Только приезд Виктории вызвал у Лиз относительно живую реакцию. Подруга появилась с небольшой сумкой через плечо, в которой лежали туалетные принадлежности и смена белья. Ее муж в ближайшую неделю был относительно свободен; он взял на себя заботу о детях. Виктория намеревалась пожить у Лиз некоторое время. Как только Лиз увидела подругу, она снова расплакалась и уже не могла остановиться. Виктория не меньше часа просидела с ней в спальне, стараясь утешить или хотя бы разбудить в Лиз желание жить дальше.

Кроме этого, Виктория мало что могла сказать или сделать. Никакие слова не способны были притупить боль потери, поэтому она только молча гладила Лиз по плечу или говорила с ней о детях. Лиз несколько раз порывалась объяснить ей, как все произошло, и Виктории каждый раз приходилось переводить разговор на другое.

Потом они немного поплакали вместе. Когда Лиз затихла, Виктория отвела ее в ванную комнату. Лиз все еще была в больничном халате, и подруга сама раздела ее и поставила под горячий душ. Она надеялась, что это поможет Лиз расслабиться, но ничего не изменилось. Правда, Лиз больше не плакала, однако она по-прежнему не в силах была обратиться к реальности, снова и снова воспроизводя в памяти события сегодняшнего утра.

Единственное, что находило отклик в ее душе, это дети. Лиз испытывала постоянное инстинктивное желание сходить к ним, чтобы убедиться – с ними все в порядке и они не покинут ее так же неожиданно, как Джек. Она знала, что Кэрол сидит с Джеми и девочками и что Питер ненадолго поехал к Джессике, однако подспудное беспокойство не оставляло ее. Как ни старалась Виктория уговорить ее прилечь, Лиз не соглашалась.
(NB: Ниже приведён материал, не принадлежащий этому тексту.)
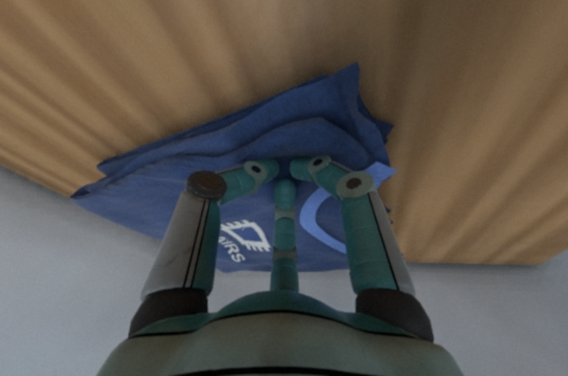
Она знала, что все равно не заснет. Слова «похороны», «погребение», которые она слышала постоянно на протяжении последних нескольких часов и которые уже начинала ненавидеть, гремели у нее в ушах, словно барабаны, нет – словно трубы, возвещающие о конце света. В них был заключен весь ужас того, что с ними произошло. Похороны… Это означало костюм и обувь для Джека, гроб, поминальную службу, траурный зал, прощание с телом. «Разве можно прощаться с телом?» – думала Лиз, чувствуя, как внутри ее набирает силу невысказанный протест. Все, кто придет на похороны, будут прощаться с Джеком, а не с телом! Но с другой стороны, разве сможет она сказать «прощай» человеку, которого любила?..

В конце концов Лиз решила, что гроб должен быть закрытым. Пусть те, кто придет на поминальную службу, прощаются с тем Джеком, которого они знали, – веселым, общительным, любящим, внимательным, а не с холодным, безжизненным, чужим телом в новеньком несмятом костюме! Лиз не хотела, чтобы кто-то видел его таким, в особенности – дети. Пусть они запомнят отца живым. Может быть, тогда их чувство потери будет не таким острым. Ведь если не видел человека в гробу, со временем начинает казаться, что он не умер, а просто уехал куда-то очень далеко.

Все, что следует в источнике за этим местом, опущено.